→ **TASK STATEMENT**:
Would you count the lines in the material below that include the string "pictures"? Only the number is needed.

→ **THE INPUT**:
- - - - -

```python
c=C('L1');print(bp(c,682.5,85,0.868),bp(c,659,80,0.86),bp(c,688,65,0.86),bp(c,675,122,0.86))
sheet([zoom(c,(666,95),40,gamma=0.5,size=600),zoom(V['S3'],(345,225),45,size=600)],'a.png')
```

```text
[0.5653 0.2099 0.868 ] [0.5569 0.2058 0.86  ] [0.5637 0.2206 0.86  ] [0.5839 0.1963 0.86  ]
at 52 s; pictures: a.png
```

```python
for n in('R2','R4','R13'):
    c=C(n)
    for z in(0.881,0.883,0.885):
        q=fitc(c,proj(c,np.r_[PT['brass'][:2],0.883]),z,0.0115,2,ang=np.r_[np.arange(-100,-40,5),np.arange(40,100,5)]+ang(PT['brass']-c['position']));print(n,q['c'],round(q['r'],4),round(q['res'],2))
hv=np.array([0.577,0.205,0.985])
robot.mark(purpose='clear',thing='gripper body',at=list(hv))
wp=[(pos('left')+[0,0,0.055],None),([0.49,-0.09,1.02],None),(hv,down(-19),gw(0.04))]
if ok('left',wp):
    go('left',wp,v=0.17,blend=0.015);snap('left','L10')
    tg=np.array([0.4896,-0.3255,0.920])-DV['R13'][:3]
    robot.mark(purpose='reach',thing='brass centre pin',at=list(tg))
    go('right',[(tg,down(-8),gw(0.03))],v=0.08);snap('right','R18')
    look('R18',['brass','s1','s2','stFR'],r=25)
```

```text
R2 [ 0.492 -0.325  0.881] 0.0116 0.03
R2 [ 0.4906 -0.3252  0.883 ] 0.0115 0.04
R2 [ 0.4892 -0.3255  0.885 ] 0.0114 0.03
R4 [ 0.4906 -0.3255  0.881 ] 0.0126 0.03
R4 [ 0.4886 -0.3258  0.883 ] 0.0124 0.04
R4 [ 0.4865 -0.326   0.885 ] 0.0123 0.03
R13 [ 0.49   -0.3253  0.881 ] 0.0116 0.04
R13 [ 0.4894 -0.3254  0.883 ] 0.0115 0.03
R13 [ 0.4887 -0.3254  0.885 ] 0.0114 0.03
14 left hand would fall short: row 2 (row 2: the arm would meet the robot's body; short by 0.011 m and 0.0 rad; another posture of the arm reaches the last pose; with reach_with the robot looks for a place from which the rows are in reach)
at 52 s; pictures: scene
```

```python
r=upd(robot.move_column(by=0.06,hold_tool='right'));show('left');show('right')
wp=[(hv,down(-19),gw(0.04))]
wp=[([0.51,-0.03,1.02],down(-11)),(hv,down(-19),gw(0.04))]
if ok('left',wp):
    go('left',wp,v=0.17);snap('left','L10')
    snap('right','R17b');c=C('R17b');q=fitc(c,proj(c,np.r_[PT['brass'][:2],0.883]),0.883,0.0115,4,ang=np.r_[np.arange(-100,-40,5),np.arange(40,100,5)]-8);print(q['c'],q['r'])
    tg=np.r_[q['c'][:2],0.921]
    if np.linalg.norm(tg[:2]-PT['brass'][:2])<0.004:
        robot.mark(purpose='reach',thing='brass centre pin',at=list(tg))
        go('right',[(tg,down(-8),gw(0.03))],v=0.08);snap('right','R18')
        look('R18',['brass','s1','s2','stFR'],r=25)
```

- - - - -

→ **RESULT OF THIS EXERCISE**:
2